Con respecto al tema de política exterior con mayores consecuencias que el gobierno de Biden probablemente habrá de enfrentar, es decir, cómo hacer frente a la República Popular de China (RPC), el nuevo presidente demócrata parece listo para seguir el camino establecido por su predecesor republicano.
“Solo déjenme decir que creo que el presidente Trump tenía razón al asumir un enfoque más duro con respecto a China”, señaló en enero Antony Blinken, secretario de Estado de Biden, durante su audiencia de confirmación ante el Comité de Relaciones Exteriores del Senado. Entonces, antes de que la sorpresa de esa afirmación pudiera asentarse, añadió de inmediato: “Estoy muy en desacuerdo con la forma en la que abordó el asunto en distintas áreas, pero el principio básico fue el adecuado, y pienso que en realidad fue útil para nuestra política exterior”.
Es difícil sobreestimar el cambio que se ha producido en los círculos de política exterior de Washington en estos últimos cuatro años, un cambio cuyo impulso se debe, como lo reconoció Blinken, al expresidente Donald J. Trump.

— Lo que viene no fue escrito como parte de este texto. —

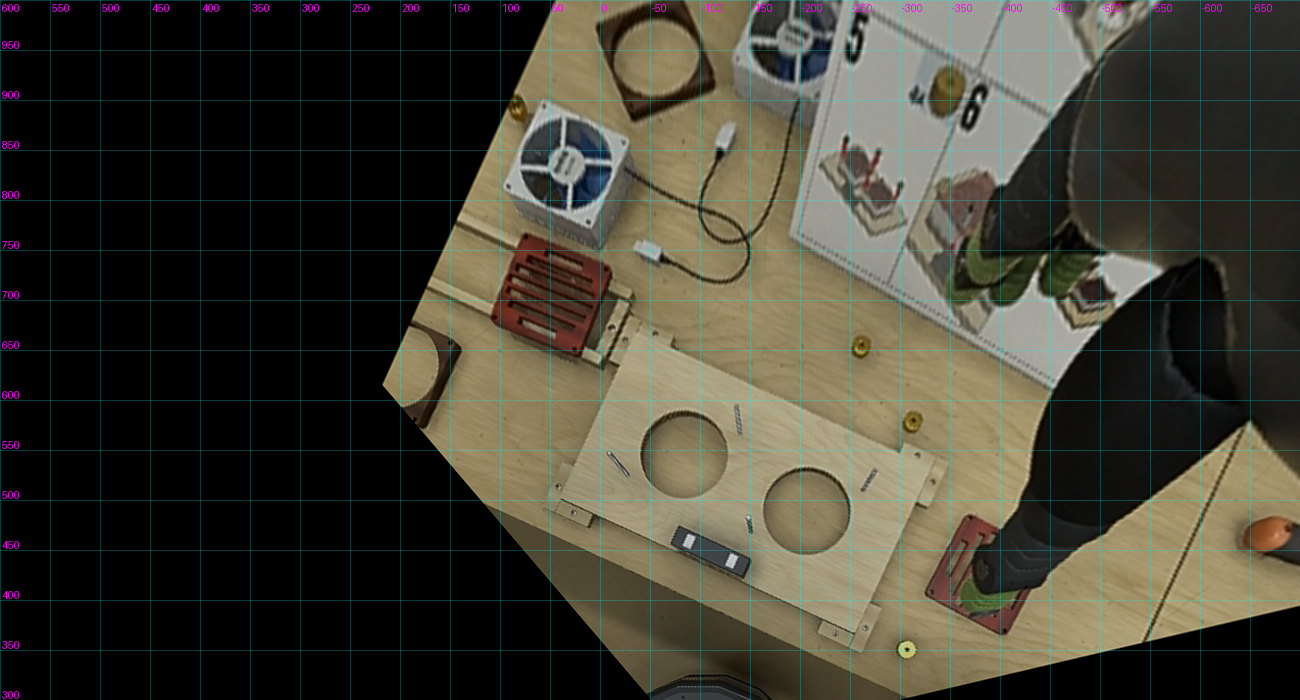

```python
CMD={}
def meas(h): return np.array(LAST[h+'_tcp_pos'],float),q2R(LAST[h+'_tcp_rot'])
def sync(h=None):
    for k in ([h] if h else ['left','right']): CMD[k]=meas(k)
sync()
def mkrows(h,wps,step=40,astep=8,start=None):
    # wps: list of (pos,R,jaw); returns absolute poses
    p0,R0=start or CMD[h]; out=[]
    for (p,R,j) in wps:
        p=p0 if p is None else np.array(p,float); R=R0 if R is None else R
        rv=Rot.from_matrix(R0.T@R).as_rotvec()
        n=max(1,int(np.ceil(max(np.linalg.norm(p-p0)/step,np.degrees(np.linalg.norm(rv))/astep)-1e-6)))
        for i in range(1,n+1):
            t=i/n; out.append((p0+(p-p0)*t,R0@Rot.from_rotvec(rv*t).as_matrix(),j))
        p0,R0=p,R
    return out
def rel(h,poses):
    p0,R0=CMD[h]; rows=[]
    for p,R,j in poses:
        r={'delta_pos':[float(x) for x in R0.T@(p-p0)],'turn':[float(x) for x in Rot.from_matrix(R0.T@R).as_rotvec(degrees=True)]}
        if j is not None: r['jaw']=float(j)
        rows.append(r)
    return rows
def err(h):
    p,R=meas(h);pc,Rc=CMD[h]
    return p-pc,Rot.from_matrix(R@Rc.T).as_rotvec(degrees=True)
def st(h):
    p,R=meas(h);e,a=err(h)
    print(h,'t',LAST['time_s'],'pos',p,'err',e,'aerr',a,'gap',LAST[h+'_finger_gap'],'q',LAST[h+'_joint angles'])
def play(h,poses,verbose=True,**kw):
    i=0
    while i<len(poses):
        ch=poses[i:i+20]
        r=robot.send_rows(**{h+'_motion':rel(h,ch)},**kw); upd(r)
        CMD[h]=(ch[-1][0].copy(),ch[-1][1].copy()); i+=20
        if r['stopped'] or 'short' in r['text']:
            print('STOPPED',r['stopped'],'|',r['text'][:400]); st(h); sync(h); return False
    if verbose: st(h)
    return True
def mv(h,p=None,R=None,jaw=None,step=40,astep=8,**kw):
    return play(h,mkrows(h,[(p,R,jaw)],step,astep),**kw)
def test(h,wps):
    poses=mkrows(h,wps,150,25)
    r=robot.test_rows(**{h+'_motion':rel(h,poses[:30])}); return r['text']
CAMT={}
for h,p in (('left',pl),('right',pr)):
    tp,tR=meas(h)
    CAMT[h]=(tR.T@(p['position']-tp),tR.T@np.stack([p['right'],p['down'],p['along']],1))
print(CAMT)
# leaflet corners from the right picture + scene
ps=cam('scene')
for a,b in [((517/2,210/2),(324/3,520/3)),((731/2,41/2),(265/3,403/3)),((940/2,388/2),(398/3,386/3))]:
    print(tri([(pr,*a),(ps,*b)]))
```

Desde que Richard Nixon estableció relaciones con la República Popular de China, en 1972, la política estadounidense ha buscado constantemente integrar a Pekín en un orden internacional construido por Washington en la era de la posguerra, para ayudarla a convertirse en un país “normal”. En 1978, cuando Deng Xiaoping comenzó a abrir la economía de China al mundo, Estados Unidos utilizó el comercio y la inversión como las herramientas principales para incorporar a China al mundo y ayudar a convertirla, en palabras del exsecretario Adjunto de Estado Robert Zoellick, “en una parte interesada responsable”. En los hechos, los gobiernos sucesivos, desde Ronald Reagan hasta Barack Obama, mantuvieron el mismo curso. La política estadounidense hacia Pekín fue de “participación”, y la economía fue su elemento clave.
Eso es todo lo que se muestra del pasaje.